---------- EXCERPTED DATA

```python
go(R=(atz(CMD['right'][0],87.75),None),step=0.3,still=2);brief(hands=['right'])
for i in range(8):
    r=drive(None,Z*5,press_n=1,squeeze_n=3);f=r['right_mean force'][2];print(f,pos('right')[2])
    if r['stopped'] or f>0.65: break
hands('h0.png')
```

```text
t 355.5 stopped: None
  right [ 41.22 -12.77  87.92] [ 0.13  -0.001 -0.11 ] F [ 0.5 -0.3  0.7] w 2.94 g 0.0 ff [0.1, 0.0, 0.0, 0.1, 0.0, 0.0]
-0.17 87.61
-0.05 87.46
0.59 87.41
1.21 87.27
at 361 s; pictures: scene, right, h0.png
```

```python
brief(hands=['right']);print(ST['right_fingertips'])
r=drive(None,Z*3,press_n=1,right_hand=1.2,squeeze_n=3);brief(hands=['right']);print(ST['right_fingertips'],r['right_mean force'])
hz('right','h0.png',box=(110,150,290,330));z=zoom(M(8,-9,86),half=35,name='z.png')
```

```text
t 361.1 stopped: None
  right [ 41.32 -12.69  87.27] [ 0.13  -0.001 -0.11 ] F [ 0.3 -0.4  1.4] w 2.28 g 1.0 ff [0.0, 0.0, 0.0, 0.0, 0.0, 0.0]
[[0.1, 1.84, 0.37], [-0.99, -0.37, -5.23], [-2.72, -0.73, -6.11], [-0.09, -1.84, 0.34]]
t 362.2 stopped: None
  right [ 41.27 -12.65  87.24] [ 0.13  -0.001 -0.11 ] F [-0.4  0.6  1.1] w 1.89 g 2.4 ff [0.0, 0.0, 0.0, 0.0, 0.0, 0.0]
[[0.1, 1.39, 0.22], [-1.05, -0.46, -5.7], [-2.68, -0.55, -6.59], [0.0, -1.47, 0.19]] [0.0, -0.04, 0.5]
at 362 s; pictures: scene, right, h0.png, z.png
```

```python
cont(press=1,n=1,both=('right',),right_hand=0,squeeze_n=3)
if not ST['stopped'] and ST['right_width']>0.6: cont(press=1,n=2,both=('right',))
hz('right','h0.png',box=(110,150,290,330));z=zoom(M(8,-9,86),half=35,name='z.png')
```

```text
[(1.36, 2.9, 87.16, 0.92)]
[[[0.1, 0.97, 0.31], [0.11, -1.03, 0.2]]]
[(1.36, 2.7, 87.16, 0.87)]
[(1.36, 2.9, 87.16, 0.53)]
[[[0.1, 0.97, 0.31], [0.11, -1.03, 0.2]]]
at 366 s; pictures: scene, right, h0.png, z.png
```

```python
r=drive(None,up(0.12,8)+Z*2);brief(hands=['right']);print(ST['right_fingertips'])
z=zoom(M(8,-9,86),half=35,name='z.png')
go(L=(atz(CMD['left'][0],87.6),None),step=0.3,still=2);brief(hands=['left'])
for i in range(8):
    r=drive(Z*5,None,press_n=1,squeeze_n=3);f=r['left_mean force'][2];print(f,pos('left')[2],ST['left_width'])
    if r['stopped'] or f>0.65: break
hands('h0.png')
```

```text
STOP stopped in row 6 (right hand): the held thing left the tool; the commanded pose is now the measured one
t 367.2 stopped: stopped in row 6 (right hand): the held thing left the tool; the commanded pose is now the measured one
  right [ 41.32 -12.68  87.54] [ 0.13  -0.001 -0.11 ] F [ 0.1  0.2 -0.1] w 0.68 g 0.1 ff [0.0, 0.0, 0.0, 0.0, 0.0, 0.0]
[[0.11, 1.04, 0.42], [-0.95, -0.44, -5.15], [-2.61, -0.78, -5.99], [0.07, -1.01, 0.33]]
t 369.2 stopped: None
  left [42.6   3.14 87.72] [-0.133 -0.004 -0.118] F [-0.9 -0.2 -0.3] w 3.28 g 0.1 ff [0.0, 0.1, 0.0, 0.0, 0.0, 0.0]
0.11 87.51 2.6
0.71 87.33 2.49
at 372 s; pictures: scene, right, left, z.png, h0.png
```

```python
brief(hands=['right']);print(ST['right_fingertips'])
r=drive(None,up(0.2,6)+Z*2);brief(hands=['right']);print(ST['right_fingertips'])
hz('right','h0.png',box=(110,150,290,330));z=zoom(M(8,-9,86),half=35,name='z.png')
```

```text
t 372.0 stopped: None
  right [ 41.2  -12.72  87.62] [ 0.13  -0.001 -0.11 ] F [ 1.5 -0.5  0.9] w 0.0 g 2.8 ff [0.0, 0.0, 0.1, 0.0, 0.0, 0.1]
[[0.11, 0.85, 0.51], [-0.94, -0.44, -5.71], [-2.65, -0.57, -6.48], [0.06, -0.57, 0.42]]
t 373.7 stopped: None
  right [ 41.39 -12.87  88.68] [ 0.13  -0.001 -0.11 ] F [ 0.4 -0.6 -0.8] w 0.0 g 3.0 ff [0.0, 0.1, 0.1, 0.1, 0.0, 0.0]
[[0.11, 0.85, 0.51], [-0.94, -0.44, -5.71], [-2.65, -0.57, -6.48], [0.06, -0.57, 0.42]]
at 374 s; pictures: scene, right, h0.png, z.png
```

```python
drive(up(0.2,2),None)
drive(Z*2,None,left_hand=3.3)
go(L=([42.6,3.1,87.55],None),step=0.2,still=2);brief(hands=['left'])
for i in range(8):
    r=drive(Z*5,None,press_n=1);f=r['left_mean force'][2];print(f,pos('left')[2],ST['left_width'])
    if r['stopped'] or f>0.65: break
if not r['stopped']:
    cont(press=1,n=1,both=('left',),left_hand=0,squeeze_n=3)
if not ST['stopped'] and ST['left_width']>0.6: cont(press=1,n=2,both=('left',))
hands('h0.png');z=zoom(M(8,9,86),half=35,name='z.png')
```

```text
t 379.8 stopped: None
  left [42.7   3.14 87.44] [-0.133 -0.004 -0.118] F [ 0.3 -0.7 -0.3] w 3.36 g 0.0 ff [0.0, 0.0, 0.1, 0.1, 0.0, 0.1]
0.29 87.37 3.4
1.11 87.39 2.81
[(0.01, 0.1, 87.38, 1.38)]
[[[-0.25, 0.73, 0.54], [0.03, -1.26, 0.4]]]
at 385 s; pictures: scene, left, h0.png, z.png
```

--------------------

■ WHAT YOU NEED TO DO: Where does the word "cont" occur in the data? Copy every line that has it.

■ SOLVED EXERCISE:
cont(press=1,n=1,both=('right',),right_hand=0,squeeze_n=3)
if not ST['stopped'] and ST['right_width']>0.6: cont(press=1,n=2,both=('right',))
    cont(press=1,n=1,both=('left',),left_hand=0,squeeze_n=3)
if not ST['stopped'] and ST['left_width']>0.6: cont(press=1,n=2,both=('left',))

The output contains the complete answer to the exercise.